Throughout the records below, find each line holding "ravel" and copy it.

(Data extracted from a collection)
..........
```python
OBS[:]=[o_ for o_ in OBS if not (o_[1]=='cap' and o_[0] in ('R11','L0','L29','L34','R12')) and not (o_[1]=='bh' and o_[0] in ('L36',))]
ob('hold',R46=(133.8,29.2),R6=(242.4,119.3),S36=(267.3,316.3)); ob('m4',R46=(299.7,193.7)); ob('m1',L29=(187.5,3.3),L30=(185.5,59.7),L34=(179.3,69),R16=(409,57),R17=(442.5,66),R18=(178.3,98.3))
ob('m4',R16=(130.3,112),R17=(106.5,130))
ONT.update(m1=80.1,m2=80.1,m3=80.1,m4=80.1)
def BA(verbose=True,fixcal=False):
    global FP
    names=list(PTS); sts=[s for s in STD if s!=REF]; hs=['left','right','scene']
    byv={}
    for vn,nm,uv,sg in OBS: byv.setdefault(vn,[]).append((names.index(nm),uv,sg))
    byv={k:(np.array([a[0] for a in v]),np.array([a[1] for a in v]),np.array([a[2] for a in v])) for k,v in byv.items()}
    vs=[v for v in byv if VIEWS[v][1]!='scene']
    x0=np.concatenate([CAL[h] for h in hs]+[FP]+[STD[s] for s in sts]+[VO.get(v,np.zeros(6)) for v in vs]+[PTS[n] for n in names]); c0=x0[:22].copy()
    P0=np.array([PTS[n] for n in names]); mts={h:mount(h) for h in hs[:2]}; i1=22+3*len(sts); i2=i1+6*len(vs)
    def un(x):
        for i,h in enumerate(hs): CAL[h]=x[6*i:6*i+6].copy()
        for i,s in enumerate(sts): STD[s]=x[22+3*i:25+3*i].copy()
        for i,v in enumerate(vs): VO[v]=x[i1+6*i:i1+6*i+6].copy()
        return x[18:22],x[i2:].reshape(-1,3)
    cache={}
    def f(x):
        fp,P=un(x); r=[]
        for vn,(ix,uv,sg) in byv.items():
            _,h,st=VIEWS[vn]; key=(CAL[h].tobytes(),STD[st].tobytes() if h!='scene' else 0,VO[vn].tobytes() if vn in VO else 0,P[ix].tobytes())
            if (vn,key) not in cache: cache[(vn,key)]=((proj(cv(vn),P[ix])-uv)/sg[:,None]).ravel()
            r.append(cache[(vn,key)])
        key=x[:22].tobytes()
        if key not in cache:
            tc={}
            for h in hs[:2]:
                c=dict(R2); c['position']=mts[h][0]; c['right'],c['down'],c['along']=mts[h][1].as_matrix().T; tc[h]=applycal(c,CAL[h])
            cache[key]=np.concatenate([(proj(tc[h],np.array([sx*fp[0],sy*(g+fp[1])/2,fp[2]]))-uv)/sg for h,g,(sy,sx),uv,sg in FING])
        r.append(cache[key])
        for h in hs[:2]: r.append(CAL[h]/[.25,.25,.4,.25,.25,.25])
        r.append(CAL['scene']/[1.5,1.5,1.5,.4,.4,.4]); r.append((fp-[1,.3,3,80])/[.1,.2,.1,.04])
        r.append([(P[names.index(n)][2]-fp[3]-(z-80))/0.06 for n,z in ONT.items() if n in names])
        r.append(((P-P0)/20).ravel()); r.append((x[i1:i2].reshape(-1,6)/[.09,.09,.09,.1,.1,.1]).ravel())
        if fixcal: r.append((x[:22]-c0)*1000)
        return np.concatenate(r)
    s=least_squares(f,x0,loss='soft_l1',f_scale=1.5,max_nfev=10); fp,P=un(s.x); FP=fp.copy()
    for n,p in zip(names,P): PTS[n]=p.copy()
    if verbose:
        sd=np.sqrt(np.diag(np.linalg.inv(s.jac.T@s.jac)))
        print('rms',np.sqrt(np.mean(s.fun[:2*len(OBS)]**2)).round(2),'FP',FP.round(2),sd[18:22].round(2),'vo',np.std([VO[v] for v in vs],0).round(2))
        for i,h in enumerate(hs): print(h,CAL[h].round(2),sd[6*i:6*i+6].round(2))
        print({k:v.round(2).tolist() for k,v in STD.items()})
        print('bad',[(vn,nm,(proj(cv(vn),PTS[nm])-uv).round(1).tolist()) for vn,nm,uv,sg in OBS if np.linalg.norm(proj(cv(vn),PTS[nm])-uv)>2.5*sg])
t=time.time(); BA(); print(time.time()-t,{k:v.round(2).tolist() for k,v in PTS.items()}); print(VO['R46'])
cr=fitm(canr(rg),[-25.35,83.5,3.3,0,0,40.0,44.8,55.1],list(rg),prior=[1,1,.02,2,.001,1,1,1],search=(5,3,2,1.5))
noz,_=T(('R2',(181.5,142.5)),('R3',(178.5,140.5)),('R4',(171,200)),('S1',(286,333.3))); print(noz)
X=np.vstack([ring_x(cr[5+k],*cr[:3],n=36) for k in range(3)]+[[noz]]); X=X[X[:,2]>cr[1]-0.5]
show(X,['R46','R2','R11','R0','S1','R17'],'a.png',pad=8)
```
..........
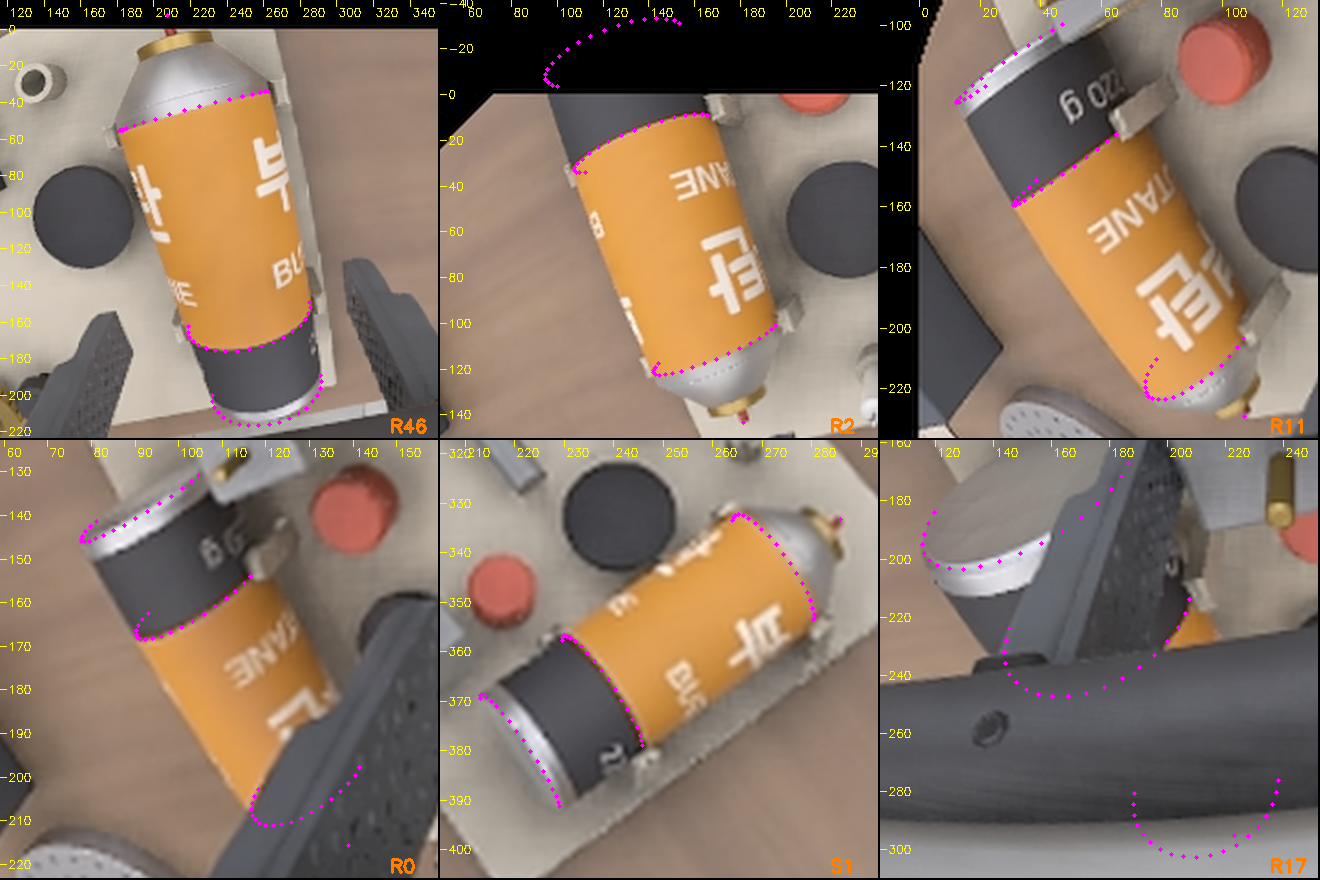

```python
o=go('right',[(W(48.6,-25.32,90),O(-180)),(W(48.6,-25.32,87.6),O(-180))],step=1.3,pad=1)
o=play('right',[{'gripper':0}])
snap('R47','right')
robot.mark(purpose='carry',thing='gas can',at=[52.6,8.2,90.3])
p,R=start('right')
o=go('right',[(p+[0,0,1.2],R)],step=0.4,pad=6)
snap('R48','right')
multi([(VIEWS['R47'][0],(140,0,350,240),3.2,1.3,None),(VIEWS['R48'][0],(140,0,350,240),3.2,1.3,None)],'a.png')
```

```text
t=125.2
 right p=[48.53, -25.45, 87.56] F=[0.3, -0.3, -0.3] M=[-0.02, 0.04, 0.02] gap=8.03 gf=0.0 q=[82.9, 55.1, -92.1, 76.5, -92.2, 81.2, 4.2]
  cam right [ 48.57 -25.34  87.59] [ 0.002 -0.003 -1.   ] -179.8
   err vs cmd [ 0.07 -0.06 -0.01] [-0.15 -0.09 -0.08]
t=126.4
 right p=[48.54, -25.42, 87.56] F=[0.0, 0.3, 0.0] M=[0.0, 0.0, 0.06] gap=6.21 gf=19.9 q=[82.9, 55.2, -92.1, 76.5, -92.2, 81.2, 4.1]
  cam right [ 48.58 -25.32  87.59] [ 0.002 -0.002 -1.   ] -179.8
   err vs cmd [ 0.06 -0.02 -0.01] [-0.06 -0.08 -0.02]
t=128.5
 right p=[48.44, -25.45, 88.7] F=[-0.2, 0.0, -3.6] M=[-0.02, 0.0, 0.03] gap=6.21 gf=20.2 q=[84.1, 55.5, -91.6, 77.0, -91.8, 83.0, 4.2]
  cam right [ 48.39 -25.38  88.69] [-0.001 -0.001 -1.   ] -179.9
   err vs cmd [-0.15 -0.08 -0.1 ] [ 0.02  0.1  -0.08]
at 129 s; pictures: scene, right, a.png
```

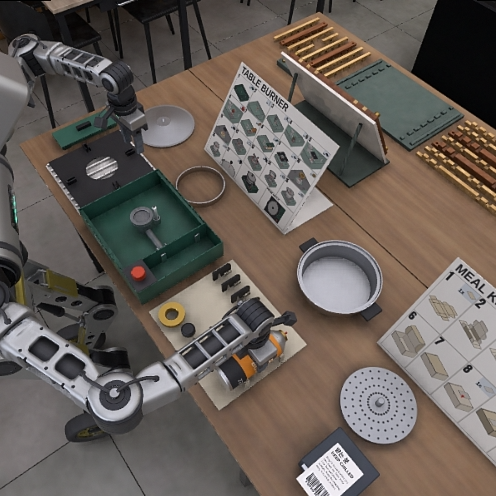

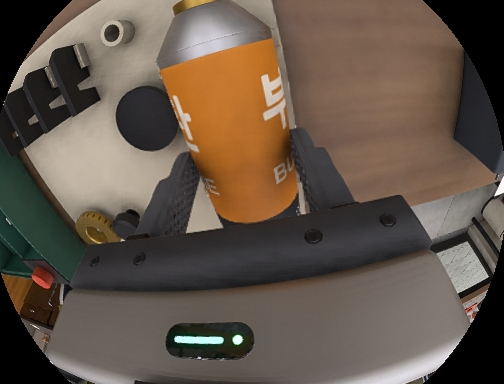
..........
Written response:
            if (vn,key) not in cache: cache[(vn,key)]=((proj(cv(vn),P[ix])-uv)/sg[:,None]).ravel()
        r.append(((P-P0)/20).ravel()); r.append((x[i1:i2].reshape(-1,6)/[.09,.09,.09,.1,.1,.1]).ravel())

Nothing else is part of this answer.